CAREER OPTION: MARTYR

RAMALLAH, WEST BANK

Hassan, as he asks to be called, holds a brand-new professional degree from a Palestinian university. He faces a career choice that says much about the future of the Israeli-Palestinian conflict.

On the one hand, he might like to get into human rights work. Another option is "martyrdom" - perhaps by carrying an explosive into a crowd of Israelis and detonating it.

"I have become capable of sacrificing myself for my religion and my homeland," says Hassan, who was interviewed on the condition that his real name not be used. Having spent several years in Israeli jails for militant activity, he worries that the exposure could put the Israelis back on his trail.

A slender, soft-spoken young man with wiry brown hair and a narrow face, Hassan wears jeans, a brown T-shirt, and delicate, metal-framed glasses.

He has the intense, slightly uncertain demeanor of a university intellectual - hunching his shoulders and crossing his legs, he smokes a lot and fidgets endlessly with a ring on his right hand as he speaks.

During a two-hour meeting in the leafy garden of a private home in Ramallah, Hassan is gentle-humored in his explanations of the theology and logistics of suicide bombing.

Martyrdom-seekers, as they consider themselves, reject any notion that their actions constitute suicide, which is forbidden by the Koran. Hassan says candidates are chosen for their piety and sincerity; anyone who seems troubled or suicidal is screened out.

The proper motive is to take jihad - a holy war to defend or promote Islam - to the extreme. Those preparing for an operation, Hassan says, spend much of their time in prayer in an attempt to separate themselves mentally from the world as they know it.

They see jihad as a "pillar" of Islam, an obligation. "As long as people occupy Muslim land," Hassan adds, "that obligation remains." Hassan is a member of Islamic Jihad, a militant group that advocates the eradication of Israel.

Would-be bombers are always free to step back, even during the final moments of their missions, Hassan insists.

"It is written in the Koran that the hearts of believers are in the hands of God," he says. "He can make them change their minds, so the choice is always wide open."
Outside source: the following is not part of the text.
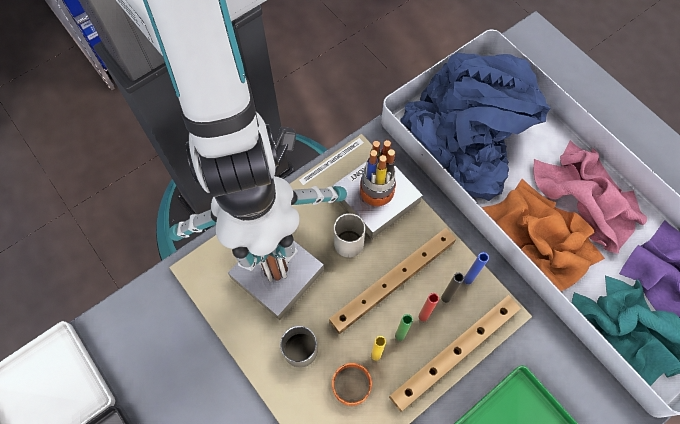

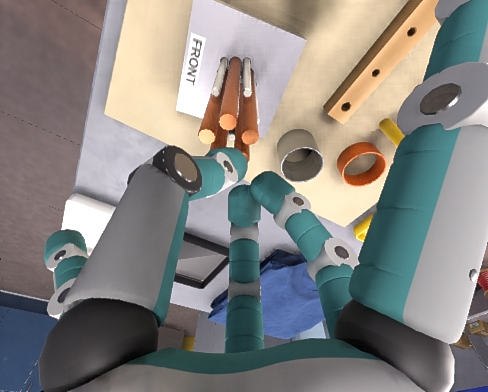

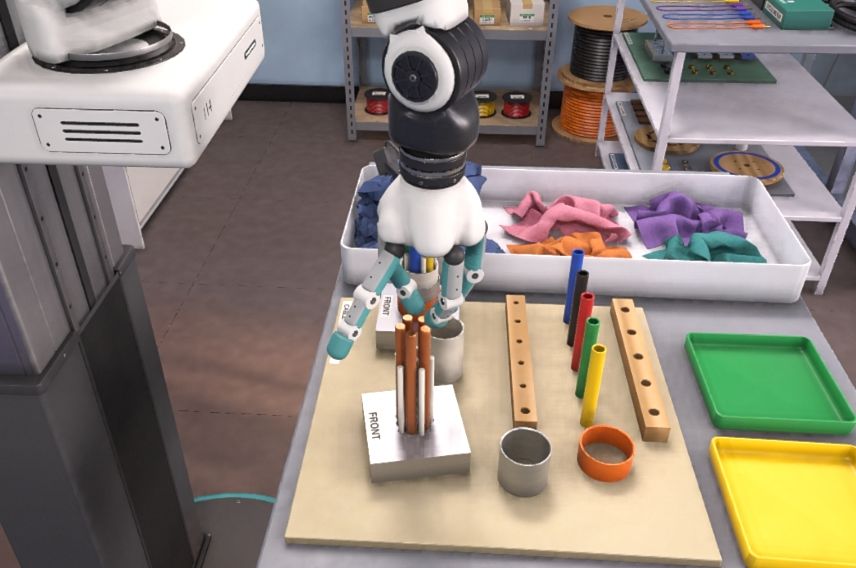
The bombers typically are not members of Islamic Jihad's secretive "military wing," which is known as the Jerusalem Brigades. They are part of a corps of pious volunteers who implement a bombing's final phase.

Members of the military wing handle just about everything else involved in suicide operations. Some specialize in assembling the combination of explosives and nails that most bombers employ, others in defining targets, still others in penetrating Israeli security and bringing the bomber close to a target site.